HORIBAのひとり言

「平面血液センサ」開発は試行錯誤の連続

HORIBAは豊橋技術科学大学と共同で世界初の血液用平面状センサを開発しました。従来よりも大幅な小型化に成功した、新型血液センサ開発に携わった堀場製作所・開発センターの佐竹大輔氏に聞きました。

──このたび開発に成功した血液用平面状センサは、これまでの血液用センサとどこが違うのですか?

佐竹氏:血液用の平面状センサは豊橋技術科学大学と共同開発したもので、血液中の赤血球と白血球の数を測定できるものです。従来のセンサは10立方センチメートル程度の部品の内部にごく小さな孔があって、そこに血液を流し血球が通るときの電気抵抗変化から計数を行っています。

今回あたらしく開発したセンサでは、「マイクロ・エレクトロ・メカニカル・システム(MEMS)」という技術を利用して、1cm四方の半導体チップの平面上に同等の機能をもたせています。センサの体積がおよそ100分の1になったことで、検査に必要な血液量も従来の100分の1のμL程度まで減らすことができました。

──センサが小型になり検査に必要な血液量が少なくてすむと、どのようなメリットがありますか?

佐竹氏:「ポイント・オブ・ケア」(point of care) という言葉をご存じでしょうか。言葉そのものは「診療現場」といった意味あいですが、これは医療にかかわる検査を大がかりな装置や研究所のようなところへ検体を持ち込んだりすることなく、診療の現場や生活の中で行おうという考え方をあらわしています。なじみのある検査では妊娠検査薬や糖尿病患者のための血糖値測定なども、この考えにもとづいてつくられています。
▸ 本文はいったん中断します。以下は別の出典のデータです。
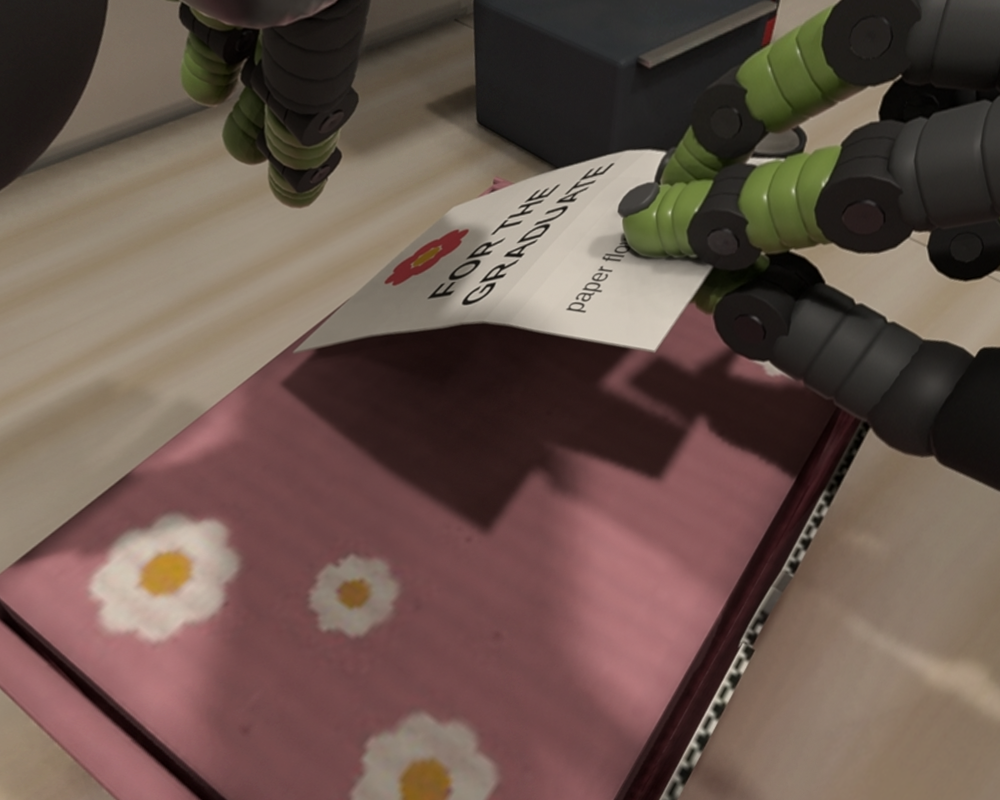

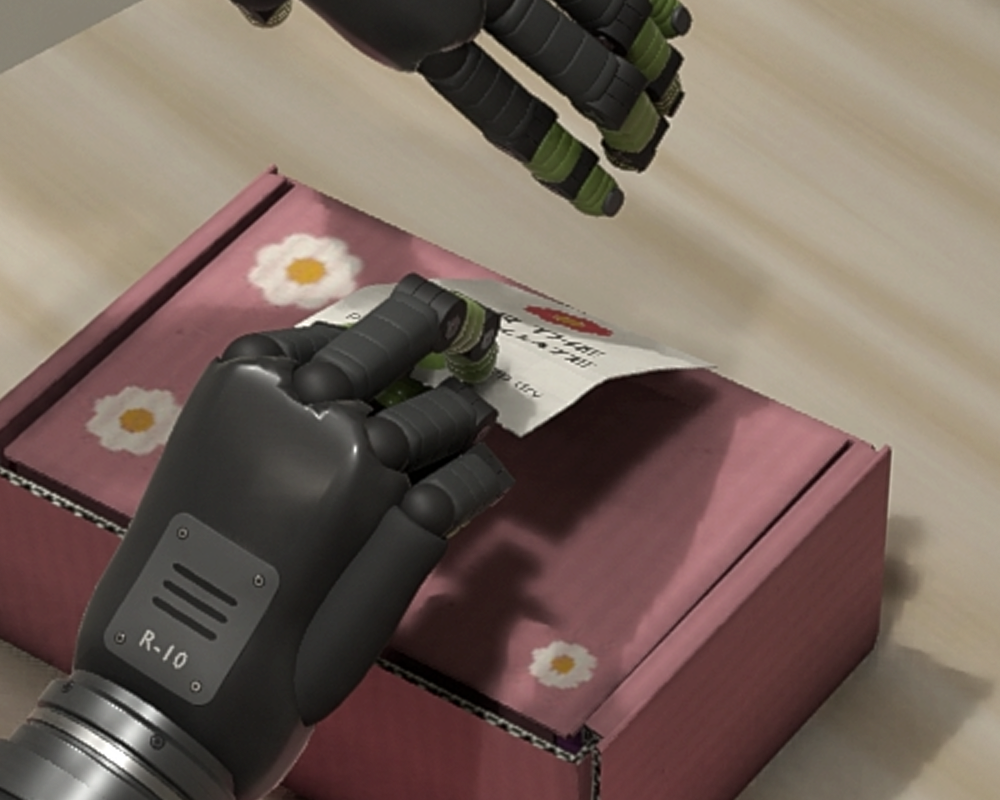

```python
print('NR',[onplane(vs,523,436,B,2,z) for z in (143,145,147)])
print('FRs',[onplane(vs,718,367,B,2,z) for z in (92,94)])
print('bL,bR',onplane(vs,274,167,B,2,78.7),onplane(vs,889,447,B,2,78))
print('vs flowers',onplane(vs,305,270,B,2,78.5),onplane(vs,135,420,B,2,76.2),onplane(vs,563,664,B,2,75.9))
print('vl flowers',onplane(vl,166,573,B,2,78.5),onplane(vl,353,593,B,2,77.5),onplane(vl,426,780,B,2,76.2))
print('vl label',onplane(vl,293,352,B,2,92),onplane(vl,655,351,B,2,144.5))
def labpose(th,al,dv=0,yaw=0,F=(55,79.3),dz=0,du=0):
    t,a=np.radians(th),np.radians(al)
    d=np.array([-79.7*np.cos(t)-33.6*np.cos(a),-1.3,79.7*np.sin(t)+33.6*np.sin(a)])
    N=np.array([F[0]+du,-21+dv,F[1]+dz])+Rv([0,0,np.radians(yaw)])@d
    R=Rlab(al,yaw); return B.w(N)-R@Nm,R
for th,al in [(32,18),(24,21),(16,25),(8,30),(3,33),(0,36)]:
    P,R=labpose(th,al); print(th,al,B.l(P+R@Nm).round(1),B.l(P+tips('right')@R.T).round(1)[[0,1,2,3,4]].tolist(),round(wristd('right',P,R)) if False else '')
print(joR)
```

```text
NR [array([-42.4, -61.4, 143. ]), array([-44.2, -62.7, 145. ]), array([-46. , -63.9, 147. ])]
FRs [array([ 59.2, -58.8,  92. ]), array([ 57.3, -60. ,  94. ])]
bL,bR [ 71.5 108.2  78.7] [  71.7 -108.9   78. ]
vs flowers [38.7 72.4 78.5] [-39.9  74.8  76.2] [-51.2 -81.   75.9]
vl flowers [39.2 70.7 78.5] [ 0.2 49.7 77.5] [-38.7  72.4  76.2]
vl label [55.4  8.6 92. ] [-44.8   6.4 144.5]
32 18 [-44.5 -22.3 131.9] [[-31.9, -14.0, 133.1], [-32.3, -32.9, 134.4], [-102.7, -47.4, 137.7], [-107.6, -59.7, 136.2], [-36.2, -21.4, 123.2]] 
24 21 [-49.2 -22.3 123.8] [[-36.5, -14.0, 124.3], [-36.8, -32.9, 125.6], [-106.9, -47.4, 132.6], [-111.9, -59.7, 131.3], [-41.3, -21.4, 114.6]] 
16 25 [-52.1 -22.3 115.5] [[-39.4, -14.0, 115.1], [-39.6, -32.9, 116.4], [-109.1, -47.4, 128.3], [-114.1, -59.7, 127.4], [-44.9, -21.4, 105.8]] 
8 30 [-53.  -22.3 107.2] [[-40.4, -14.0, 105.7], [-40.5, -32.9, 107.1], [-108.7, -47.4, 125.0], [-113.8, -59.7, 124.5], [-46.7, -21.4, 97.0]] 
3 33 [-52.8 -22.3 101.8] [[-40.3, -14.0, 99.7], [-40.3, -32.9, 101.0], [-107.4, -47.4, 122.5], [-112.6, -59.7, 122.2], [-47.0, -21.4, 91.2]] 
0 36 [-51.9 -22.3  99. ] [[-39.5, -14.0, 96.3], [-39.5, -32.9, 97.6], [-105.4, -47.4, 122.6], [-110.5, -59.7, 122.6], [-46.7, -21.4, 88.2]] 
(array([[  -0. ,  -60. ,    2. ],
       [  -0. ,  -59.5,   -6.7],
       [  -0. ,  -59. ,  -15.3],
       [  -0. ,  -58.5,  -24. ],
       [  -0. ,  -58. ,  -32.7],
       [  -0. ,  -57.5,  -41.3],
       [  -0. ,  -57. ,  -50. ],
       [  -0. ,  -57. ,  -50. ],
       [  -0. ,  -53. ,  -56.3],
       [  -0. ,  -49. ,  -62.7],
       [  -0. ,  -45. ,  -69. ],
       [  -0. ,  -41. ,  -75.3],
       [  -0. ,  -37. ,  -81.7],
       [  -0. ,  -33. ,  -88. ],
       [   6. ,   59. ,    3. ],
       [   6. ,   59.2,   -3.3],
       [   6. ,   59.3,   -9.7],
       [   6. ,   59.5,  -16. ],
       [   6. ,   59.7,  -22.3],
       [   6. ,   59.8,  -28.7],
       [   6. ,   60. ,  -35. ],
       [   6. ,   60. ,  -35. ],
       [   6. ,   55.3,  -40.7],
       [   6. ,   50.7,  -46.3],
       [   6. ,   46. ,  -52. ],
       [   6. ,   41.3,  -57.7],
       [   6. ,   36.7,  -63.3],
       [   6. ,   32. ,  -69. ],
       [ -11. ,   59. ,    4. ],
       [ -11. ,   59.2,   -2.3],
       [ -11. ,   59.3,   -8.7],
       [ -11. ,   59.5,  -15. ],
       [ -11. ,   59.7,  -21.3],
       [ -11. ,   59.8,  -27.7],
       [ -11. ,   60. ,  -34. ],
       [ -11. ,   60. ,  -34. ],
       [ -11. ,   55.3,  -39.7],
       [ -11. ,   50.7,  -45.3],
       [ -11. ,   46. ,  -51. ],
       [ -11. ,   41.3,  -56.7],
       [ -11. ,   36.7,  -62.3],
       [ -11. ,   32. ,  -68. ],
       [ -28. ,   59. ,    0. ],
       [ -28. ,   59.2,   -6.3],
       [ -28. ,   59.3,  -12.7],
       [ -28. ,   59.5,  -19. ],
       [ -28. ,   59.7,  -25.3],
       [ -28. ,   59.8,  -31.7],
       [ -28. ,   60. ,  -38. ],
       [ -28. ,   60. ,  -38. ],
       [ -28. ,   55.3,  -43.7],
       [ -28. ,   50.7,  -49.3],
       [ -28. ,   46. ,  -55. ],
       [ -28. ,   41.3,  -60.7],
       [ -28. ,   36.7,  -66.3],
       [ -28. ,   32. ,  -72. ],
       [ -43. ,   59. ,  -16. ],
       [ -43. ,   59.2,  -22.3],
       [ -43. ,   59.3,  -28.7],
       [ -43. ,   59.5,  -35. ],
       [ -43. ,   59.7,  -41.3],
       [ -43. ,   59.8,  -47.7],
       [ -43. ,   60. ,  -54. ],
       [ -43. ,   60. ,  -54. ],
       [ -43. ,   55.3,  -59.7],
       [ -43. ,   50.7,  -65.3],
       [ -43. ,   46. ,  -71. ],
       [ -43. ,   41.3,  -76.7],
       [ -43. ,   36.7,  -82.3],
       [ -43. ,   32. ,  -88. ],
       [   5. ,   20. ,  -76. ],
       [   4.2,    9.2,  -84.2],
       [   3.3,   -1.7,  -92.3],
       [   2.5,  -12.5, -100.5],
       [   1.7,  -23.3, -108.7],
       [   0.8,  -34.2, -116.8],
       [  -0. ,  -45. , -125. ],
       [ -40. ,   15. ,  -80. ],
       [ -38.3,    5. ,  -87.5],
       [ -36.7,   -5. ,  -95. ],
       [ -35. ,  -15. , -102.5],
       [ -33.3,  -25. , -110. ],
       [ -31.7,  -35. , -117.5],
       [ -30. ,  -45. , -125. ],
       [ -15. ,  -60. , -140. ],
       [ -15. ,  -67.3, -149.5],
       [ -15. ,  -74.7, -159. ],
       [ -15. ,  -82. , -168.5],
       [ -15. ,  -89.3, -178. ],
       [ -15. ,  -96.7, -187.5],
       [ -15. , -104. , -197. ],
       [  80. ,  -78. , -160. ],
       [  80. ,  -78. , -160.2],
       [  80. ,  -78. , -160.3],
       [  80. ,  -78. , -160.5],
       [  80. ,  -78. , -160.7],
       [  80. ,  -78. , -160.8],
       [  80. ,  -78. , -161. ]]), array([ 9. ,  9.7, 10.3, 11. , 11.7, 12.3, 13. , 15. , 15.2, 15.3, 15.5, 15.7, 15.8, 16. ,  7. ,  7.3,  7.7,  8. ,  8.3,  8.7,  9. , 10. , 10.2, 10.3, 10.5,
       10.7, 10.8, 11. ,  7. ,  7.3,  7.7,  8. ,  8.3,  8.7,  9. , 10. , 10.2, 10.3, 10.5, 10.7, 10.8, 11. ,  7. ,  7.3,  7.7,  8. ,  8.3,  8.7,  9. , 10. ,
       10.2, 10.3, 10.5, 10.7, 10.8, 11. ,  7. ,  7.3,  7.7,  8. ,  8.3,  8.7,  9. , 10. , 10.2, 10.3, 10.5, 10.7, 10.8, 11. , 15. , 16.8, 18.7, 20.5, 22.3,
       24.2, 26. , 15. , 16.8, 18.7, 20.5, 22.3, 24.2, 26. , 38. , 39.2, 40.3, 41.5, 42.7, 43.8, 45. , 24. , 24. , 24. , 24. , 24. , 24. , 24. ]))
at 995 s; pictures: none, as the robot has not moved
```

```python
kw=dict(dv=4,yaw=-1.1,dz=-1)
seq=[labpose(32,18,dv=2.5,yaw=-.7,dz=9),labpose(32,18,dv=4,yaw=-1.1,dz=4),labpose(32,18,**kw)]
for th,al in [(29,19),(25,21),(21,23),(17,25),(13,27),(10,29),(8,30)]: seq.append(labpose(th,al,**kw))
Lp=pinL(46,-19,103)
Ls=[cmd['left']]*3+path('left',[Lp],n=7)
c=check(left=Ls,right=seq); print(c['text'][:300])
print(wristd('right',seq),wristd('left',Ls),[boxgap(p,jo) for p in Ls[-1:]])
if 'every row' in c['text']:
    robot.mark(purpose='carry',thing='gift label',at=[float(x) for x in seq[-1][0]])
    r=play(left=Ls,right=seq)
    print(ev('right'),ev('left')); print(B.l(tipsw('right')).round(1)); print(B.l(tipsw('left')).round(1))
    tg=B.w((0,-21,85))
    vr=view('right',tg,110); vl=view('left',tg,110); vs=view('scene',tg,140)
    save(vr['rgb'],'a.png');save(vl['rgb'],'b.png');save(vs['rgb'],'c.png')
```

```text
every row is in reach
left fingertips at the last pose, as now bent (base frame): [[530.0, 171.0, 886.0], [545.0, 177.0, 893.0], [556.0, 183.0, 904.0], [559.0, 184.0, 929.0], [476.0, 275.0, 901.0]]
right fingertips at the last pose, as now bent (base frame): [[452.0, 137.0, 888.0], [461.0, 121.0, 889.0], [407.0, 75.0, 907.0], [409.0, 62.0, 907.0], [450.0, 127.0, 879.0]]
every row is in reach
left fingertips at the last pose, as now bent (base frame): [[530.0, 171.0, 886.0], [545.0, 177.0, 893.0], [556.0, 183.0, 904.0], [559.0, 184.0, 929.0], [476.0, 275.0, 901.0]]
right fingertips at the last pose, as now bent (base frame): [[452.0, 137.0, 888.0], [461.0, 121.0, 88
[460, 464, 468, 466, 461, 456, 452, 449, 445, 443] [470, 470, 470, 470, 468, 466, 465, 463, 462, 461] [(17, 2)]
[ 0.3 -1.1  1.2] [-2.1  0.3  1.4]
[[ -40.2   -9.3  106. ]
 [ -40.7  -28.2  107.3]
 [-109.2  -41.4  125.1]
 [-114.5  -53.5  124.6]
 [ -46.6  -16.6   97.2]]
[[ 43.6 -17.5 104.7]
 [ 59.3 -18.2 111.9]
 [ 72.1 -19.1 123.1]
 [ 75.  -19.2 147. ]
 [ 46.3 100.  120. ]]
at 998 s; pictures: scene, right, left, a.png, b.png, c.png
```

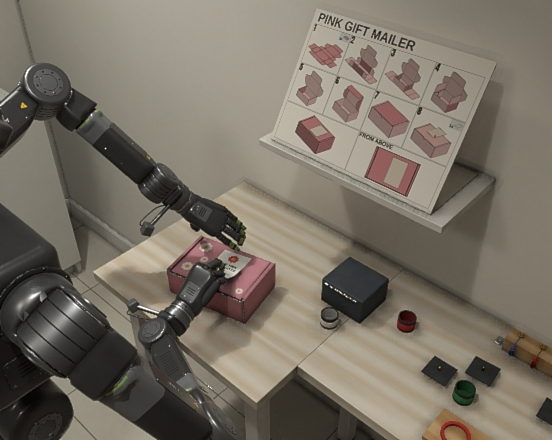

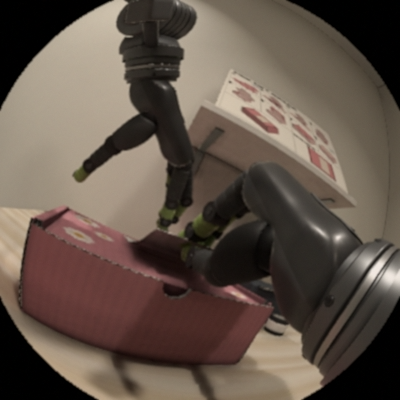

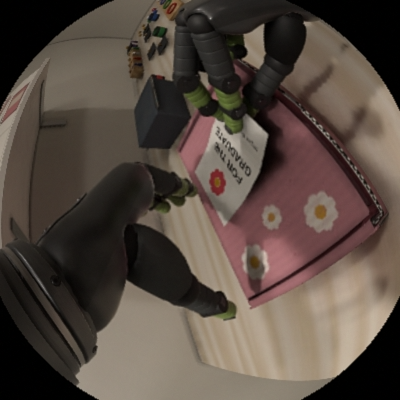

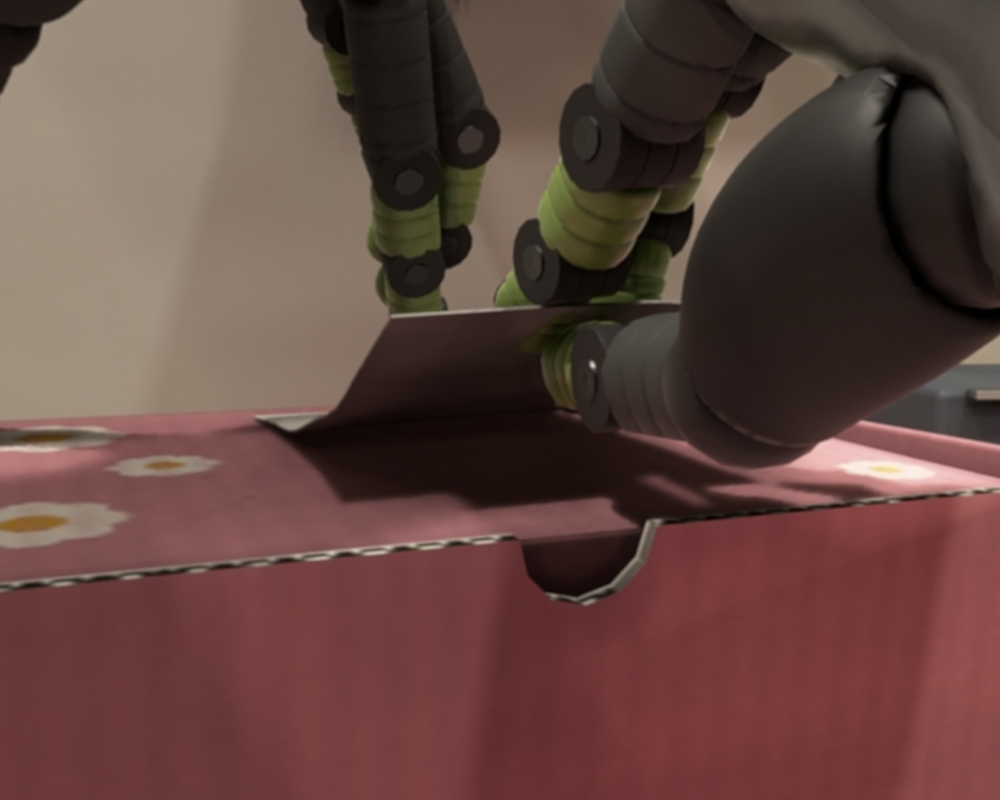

「患者に近いところ」で検査を行うポイント・オブ・ケアの目的の一つは、検査の負担をできるだけすくなくし、検査のために何日も待つようなことがないようにするということです。また来るべき高齢化社会では、病院の不足や医療費の高騰などを避けるためにも、小型でどこにでも設置できたり、安価で携帯できるような検査装置が望まれます。

血液検査はご存じのとおりとても基本的な医療検査です。これによって多くの病因の手がかりをつかむことができます。多くの病院や診療所などで使われる血液検査のためのセンサを、従来より大幅に小型化できたことは、ポイント・オブ・ケアの検査をすすめるうえで大きな進歩となるのです。

──どうやって、ここまでセンサを小さくすることができたのですか?

佐竹氏:HORIBAのクリーンルーム施設の中ではMEMSの研究が行われており、その一つとして血球計数のセンサ部分の小型化にとりくみ、約1cm角のシリコン基板上にセンサをつくることができました。

従来の部品に比べて約100分の1の大きさですから、たとえば携帯用血球カウンタといった装置にも応用できると思います。微小化によって患者さんの負担が減ることはもちろん、検査に使う薬液も少なくてすみますので環境負荷も低減させることができます。

──このセンサを開発するにあたって、苦労したことはありますか?

佐竹氏:そうですね、なにしろセンサが小さいので、ちょっとしたホコリでセンサを詰まらせてしまったり絶縁不良が起こったりと、まさに試行錯誤の連続でした。だからはじめて信号を検出したときには、飛びあがって喜びたいほどの気持ちでした。本当に大きな充実感を味わいました。

でも、これからが本当のスタートです。携帯用血球カウンタの実現にむけて、試行錯誤の日々がまたはじまります!